Title V: Retirement Savings and Security - Subtitle A: Expanded Pension Coverage and Simplification - Amends ERISA to repeal the requirement that a plan administrator file with the Secretary of Labor a plan description, a summary plan description, and descriptions of material modifications to a plan.
(Sec. 502) Revises ERISA to exempt from the prohibition against certain transactions any purchase of qualified State prepaid tuition program instruments.
Subtitle B: Portability - Directs the Pension Benefit Guaranty Corporation (PBGC) to prescribe specified rules relating to missing participants for multiemployer plans that terminate under certain ERISA provisions.
(Sec. 512) Eliminates a special vesting rule for multiemployer plans under ERISA.
(Sec. 513) Provides, with respect to treatment of loans during military service, that a loan made by a plan shall not fail to meet specified ERISA requirements by reason of a loan repayment suspension under the IRC.

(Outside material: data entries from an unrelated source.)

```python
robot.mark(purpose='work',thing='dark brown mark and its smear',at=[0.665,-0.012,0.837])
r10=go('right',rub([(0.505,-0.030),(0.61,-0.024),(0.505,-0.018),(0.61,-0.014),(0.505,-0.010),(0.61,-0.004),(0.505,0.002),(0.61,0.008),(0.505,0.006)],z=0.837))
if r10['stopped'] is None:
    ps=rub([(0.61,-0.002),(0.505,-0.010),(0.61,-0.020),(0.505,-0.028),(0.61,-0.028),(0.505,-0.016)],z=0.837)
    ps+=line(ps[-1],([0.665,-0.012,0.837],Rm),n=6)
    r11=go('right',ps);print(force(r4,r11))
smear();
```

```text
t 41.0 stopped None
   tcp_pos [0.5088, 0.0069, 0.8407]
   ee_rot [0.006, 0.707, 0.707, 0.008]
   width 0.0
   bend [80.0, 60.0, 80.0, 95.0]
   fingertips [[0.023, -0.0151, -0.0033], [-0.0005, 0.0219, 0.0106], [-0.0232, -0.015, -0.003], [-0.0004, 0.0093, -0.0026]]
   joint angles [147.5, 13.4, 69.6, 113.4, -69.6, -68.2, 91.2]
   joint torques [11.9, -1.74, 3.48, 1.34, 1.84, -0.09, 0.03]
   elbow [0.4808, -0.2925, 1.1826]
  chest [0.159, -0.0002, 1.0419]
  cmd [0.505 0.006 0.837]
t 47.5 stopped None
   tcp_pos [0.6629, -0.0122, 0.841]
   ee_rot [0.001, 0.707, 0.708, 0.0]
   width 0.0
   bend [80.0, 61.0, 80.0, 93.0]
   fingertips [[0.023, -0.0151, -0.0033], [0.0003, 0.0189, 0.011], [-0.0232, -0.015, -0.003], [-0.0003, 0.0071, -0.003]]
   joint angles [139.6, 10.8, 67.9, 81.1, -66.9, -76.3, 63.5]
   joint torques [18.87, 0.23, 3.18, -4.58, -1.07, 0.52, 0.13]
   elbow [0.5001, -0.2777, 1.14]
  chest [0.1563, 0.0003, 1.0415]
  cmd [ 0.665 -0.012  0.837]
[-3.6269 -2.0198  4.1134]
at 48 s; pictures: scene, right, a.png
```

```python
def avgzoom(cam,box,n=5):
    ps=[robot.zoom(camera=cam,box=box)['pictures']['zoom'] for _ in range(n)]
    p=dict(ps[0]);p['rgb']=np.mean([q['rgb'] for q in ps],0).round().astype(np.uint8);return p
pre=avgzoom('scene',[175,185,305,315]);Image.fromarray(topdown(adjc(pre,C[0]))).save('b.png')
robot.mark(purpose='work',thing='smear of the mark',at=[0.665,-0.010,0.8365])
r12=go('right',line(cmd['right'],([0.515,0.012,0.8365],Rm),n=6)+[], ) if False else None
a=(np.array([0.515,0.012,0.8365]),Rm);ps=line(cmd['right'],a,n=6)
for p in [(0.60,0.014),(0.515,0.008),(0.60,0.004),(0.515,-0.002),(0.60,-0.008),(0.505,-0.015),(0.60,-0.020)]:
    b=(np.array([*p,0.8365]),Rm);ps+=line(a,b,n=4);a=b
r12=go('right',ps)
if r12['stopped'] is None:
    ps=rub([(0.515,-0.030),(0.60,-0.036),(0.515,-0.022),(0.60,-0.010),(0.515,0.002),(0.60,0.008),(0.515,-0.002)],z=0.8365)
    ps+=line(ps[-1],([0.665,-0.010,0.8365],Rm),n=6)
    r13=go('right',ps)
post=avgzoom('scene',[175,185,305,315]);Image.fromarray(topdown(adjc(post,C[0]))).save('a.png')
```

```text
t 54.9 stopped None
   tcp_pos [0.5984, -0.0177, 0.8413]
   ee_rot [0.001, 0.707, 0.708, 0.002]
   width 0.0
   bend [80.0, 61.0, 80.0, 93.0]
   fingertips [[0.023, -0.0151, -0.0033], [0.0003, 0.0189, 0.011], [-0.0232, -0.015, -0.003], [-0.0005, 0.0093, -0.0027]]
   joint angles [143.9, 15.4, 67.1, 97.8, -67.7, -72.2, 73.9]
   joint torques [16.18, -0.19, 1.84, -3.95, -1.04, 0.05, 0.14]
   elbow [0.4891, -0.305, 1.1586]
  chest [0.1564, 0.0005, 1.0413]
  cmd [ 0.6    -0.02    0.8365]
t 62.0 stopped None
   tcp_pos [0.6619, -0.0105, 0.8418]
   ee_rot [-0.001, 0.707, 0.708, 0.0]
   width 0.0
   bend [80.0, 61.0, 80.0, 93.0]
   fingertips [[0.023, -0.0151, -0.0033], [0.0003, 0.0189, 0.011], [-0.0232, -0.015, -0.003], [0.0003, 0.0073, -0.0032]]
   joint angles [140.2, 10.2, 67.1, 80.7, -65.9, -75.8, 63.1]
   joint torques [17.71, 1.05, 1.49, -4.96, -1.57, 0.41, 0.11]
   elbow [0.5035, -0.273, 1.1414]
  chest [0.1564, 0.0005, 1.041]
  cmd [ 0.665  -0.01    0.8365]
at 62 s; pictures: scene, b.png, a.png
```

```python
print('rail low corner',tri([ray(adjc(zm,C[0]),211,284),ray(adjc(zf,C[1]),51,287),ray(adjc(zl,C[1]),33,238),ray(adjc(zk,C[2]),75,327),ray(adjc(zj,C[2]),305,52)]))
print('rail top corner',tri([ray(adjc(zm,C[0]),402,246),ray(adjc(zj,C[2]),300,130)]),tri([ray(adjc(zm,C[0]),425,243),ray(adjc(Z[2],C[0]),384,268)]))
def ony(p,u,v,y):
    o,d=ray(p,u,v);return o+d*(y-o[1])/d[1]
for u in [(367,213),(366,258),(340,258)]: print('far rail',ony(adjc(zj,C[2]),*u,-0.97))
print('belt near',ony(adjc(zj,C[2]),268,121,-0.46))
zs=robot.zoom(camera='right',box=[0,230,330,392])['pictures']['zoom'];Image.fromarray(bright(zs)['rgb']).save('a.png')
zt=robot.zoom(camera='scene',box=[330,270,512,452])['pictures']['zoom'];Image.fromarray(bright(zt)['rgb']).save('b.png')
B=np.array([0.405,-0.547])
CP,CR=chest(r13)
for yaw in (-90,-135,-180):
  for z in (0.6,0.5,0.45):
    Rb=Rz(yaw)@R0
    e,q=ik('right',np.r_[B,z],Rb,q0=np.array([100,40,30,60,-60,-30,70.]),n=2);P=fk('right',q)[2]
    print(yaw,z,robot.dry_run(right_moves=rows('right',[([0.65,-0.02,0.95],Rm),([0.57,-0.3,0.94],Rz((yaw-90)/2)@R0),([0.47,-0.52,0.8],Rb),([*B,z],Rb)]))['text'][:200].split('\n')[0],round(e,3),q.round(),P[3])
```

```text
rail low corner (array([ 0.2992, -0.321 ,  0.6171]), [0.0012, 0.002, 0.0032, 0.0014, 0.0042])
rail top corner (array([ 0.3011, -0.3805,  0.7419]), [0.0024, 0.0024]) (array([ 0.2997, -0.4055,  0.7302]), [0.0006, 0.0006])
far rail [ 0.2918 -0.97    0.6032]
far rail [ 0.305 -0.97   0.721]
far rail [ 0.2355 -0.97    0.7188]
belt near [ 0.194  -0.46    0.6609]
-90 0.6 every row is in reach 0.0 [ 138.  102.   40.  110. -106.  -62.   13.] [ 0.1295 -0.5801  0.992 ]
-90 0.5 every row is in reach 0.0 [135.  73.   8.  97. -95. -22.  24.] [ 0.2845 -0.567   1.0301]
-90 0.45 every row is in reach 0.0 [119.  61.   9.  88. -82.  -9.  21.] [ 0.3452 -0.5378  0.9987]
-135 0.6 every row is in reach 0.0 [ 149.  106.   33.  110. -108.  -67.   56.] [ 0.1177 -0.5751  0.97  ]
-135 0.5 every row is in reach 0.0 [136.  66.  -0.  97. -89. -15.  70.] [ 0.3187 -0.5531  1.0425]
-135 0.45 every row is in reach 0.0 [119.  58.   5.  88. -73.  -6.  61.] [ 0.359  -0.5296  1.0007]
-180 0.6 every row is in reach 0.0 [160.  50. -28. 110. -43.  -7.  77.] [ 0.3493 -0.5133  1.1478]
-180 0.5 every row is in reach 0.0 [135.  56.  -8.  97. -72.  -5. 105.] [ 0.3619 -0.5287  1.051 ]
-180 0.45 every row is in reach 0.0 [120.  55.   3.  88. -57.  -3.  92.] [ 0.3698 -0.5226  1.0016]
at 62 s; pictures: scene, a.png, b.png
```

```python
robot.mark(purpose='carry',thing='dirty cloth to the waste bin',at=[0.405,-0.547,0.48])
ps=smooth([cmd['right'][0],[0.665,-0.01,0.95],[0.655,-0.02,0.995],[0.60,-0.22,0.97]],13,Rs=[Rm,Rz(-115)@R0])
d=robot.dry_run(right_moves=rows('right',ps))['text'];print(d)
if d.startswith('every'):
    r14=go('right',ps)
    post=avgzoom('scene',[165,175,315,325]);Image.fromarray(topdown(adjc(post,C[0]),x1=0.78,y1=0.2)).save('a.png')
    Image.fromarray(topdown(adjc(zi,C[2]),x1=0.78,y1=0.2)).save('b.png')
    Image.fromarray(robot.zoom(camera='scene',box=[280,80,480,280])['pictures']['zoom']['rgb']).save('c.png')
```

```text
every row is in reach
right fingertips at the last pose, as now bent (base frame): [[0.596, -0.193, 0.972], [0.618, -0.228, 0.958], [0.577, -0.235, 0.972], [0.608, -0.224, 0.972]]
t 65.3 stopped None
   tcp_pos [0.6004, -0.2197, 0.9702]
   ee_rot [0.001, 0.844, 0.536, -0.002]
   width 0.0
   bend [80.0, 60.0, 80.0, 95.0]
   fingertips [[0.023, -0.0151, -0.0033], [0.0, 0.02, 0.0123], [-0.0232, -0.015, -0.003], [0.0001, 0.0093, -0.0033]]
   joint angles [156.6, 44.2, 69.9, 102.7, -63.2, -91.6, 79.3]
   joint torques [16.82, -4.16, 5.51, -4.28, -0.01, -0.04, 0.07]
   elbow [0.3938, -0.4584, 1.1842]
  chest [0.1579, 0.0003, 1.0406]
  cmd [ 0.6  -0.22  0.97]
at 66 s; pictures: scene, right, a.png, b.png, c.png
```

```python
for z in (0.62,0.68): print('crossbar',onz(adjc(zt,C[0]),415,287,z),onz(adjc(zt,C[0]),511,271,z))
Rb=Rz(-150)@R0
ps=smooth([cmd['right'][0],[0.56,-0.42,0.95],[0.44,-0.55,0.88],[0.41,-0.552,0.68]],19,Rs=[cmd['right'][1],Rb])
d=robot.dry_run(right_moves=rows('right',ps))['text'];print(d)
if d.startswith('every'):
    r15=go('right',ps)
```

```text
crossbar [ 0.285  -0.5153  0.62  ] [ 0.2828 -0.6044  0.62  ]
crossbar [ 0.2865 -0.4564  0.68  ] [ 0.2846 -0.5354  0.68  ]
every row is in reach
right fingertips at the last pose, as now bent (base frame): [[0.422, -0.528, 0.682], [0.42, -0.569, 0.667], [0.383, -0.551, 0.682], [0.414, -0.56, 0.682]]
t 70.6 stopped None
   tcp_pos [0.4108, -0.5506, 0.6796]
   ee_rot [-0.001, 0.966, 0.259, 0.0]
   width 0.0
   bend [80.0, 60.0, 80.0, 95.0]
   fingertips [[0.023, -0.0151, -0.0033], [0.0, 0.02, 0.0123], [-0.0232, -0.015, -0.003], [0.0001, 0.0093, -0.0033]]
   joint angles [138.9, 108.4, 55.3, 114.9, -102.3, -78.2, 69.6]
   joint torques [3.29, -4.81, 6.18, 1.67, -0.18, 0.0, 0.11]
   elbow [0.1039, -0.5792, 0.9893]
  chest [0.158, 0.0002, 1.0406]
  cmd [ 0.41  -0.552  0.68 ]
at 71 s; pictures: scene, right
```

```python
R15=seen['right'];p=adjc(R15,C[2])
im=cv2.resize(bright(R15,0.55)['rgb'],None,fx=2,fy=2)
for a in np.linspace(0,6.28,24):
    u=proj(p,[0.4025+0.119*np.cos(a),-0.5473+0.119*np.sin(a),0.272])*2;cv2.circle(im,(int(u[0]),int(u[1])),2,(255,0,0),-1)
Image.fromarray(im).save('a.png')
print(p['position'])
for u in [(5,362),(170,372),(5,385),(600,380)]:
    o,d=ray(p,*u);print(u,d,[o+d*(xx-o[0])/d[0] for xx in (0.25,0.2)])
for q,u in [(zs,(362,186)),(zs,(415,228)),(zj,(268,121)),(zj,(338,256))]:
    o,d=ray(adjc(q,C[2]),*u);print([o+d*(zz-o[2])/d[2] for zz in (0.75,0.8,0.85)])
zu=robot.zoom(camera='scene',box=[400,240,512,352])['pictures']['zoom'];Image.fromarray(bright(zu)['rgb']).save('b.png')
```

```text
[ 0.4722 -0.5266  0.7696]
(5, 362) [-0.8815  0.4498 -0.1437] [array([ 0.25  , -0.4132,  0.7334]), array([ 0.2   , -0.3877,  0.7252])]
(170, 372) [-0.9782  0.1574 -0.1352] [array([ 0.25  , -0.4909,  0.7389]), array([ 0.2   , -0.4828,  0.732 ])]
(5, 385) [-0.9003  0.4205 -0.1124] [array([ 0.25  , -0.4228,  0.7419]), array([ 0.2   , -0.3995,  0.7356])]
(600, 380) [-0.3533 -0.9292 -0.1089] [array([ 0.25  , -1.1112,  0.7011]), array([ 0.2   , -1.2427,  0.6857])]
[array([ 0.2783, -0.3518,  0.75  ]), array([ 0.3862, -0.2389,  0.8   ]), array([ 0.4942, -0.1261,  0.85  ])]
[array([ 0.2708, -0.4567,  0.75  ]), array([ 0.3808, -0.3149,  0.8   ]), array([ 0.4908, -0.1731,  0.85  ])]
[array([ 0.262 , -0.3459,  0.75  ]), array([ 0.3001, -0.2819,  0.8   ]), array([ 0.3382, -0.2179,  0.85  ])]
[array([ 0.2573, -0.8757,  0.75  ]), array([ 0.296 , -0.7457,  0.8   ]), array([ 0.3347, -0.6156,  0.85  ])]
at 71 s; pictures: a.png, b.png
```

Subtitle C: Enhanced Security - Revises certain formulas for determining payments with respect to benefits guarantees (increasing the guaranteed amounts) under certain insolvent multiemployer plans.
(Sec. 522) Directs the Secretary of Labor, as chairman of the PBGC board, to send a reversion report to the President and the Congress on plans from which residual assets were distributed to employers.
(Sec. 523) Sets forth a full funding limitation for multiemployer plans under ERISA.
(Sec. 524) Increases maximum civil penalties for certain prohibited transactions under ERISA.
(Sec. 525) Modifies the phase-in of guarantee and the allocation of assets under ERISA provisions relating to substantial owner benefits.
Pension Audit Improvement Act of 1997 - Repeals the mandate for limited scope audits.
(Sec. 533) Establishes certain reporting and enforcement requirements for employee benefit plans. Requires a plan administrator to notify the Secretary of Labor, within five business days, of: (1) irregularities that may have occurred with respect to the plan; and (2) the termination of the plan's accountant. Requires plan accountants to notify the Secretary of: (1) such irregularities, if the administrator does not do so; and (2) any disagreements they may have with the reasons given by the administrator for their termination. Sets forth civil penalties for violations of such requirements.
(Sec. 534) Sets forth additional requirements for qualified public accountants for plans under ERISA.
(Sec. 535) Revises ERISA provisions for fiduciary penalties to: (1) modify a prohibition of assignment or alienation; (2) make discretionary the imposition and amount of civil penalties for breach of fiduciary responsibility; and (3) provide for the applicable recovery amount and other rules.
Title VI: Expanded Individual Retirement Accounts to Increase Coverage and Portability - Subtitle A: Retirement Savings Incentives - Amends the IRC with respect to deductions from gross income for contributions to individual retirement accounts (IRAs) and retirement savings to: (1) increase the applicable dollar amount component in the formulas for certain income limitations; (2) require inflation adjustments to the deductible amount and income limitations; (3) require coordination of the IRA deduction limit with the elective deferral limit; and (4) provide for establishment of special nondeductible tax-free IRAs.
Subtitle B: Distributions and Investments - Allows the use of distributions from IRAs without additional tax for the purchase of first homes, for higher education or financially devastating medical expenses, or by the unemployed.
(Sec. 612) Requires IRA contributions to be held at least five years in certain cases.
(Sec. 613) Sets forth special rules for the use of IRA distributions to purchase qualified State prepaid tuition program instruments.
Referred to the Subcommittee on Employer-Employee Relations.